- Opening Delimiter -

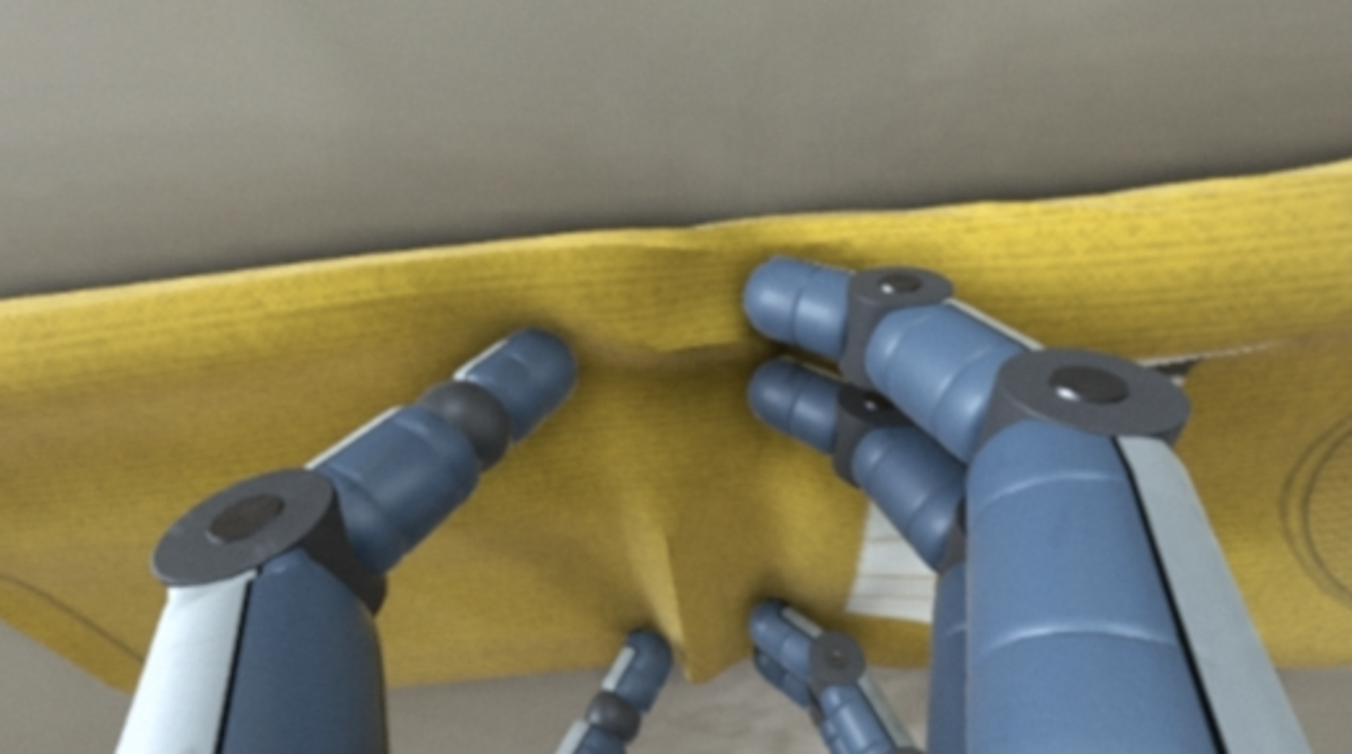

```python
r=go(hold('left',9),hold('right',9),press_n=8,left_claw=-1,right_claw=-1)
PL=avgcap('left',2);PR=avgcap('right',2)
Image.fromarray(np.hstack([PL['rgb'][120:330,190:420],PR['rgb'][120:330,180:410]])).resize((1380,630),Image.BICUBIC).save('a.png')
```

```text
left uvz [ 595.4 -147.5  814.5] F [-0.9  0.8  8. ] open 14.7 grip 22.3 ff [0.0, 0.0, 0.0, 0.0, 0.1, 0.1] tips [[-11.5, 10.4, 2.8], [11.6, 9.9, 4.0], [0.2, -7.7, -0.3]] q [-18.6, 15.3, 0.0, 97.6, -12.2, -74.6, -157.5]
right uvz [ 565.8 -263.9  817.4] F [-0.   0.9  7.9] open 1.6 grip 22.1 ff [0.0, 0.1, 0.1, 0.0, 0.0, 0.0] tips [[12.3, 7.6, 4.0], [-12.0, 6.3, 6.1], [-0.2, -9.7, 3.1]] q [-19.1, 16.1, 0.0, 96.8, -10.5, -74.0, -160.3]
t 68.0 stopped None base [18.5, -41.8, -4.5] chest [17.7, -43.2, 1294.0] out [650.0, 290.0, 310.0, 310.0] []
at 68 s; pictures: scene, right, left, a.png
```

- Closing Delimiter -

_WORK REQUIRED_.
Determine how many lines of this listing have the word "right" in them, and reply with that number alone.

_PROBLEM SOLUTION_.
4